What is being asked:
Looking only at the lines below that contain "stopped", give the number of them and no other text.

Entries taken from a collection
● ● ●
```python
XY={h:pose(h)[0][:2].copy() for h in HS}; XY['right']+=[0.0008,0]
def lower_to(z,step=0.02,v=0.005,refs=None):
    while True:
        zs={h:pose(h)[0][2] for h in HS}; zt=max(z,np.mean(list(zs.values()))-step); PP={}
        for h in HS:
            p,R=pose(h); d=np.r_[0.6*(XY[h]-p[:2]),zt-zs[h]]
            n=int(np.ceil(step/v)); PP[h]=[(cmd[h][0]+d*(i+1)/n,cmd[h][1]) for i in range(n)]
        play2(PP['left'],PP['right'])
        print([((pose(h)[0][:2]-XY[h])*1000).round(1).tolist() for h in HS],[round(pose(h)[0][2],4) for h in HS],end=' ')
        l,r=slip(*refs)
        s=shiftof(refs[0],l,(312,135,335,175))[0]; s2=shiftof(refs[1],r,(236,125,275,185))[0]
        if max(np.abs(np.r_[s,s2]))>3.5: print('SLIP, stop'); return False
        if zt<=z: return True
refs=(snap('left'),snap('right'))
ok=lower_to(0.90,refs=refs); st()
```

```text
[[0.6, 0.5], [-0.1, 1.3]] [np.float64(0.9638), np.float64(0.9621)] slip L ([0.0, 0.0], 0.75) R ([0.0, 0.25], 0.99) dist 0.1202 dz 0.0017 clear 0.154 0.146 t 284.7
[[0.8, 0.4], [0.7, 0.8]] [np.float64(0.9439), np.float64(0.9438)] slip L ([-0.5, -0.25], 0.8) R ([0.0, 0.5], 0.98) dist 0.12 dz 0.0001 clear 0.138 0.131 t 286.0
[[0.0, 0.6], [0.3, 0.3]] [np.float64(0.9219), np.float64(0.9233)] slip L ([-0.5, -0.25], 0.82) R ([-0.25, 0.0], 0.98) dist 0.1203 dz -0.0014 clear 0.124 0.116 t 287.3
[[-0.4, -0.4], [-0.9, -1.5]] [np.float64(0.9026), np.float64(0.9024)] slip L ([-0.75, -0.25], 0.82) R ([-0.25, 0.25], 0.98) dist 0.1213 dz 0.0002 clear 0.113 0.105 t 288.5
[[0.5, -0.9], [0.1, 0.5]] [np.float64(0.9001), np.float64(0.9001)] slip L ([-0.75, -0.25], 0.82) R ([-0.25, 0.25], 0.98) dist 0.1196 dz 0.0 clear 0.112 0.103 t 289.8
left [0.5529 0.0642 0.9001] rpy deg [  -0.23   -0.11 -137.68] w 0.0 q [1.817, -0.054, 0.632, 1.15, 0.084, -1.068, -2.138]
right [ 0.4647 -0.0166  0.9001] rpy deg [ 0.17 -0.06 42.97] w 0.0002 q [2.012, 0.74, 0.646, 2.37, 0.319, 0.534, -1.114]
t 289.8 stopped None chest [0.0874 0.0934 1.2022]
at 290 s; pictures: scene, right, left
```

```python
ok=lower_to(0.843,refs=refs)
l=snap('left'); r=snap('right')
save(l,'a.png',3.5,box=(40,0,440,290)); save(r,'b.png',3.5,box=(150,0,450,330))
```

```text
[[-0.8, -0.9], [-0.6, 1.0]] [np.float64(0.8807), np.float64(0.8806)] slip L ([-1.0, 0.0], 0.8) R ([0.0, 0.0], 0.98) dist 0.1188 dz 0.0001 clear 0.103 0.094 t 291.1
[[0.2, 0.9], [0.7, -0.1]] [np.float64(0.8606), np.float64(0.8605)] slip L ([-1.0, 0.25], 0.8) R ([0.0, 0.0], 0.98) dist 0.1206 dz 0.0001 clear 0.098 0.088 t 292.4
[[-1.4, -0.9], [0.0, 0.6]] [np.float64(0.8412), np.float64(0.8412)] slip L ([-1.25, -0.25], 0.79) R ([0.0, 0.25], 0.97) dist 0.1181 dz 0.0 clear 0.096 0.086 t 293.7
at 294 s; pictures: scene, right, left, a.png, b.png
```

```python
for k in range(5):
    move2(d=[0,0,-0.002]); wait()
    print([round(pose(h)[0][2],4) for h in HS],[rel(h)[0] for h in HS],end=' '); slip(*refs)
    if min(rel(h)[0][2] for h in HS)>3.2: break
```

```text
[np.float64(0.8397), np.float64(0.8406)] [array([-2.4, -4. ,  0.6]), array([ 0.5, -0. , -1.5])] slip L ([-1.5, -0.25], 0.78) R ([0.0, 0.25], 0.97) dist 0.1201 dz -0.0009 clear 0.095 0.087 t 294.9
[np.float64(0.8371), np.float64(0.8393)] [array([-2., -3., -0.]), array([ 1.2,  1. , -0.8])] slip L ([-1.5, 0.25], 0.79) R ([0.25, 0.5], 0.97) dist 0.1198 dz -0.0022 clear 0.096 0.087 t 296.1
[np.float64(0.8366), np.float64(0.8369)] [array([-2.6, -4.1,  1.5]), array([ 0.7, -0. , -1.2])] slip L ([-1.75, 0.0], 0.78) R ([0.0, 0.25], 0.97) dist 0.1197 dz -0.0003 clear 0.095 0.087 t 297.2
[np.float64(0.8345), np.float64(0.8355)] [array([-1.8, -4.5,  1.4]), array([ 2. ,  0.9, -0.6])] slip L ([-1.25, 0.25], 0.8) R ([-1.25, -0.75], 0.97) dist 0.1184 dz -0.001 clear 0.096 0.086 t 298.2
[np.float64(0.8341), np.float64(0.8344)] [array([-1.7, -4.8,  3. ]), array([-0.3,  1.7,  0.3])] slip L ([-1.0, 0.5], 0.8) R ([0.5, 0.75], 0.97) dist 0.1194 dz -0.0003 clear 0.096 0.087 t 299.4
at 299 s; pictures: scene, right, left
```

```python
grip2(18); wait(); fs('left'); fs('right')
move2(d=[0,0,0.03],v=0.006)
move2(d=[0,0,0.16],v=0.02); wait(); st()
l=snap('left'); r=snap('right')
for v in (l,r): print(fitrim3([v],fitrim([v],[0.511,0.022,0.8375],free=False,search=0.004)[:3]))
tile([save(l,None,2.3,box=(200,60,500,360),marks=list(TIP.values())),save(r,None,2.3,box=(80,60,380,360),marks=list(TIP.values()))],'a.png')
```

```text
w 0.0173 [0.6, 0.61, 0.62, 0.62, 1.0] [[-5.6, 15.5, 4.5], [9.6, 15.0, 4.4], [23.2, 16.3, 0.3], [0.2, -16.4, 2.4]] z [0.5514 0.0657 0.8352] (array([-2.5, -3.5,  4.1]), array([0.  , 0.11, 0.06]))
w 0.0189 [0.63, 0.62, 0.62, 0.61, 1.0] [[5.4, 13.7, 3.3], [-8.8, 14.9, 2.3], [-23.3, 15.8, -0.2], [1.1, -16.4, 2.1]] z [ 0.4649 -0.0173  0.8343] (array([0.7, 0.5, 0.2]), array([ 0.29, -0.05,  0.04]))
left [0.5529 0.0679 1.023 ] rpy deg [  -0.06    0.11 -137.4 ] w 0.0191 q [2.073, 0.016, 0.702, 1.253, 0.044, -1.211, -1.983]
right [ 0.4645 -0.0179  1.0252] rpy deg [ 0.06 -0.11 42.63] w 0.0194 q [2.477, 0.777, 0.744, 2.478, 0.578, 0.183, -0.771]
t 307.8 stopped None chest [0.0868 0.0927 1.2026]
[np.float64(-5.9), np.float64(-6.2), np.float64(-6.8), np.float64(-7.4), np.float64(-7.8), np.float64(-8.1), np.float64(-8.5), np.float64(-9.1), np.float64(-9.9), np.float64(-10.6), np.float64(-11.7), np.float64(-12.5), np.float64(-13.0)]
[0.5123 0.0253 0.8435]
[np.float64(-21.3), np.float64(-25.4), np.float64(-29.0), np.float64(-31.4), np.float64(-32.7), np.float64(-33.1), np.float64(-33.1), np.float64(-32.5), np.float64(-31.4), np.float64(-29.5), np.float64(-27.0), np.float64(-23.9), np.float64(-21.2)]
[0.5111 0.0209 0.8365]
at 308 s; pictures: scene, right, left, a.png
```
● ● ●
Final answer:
2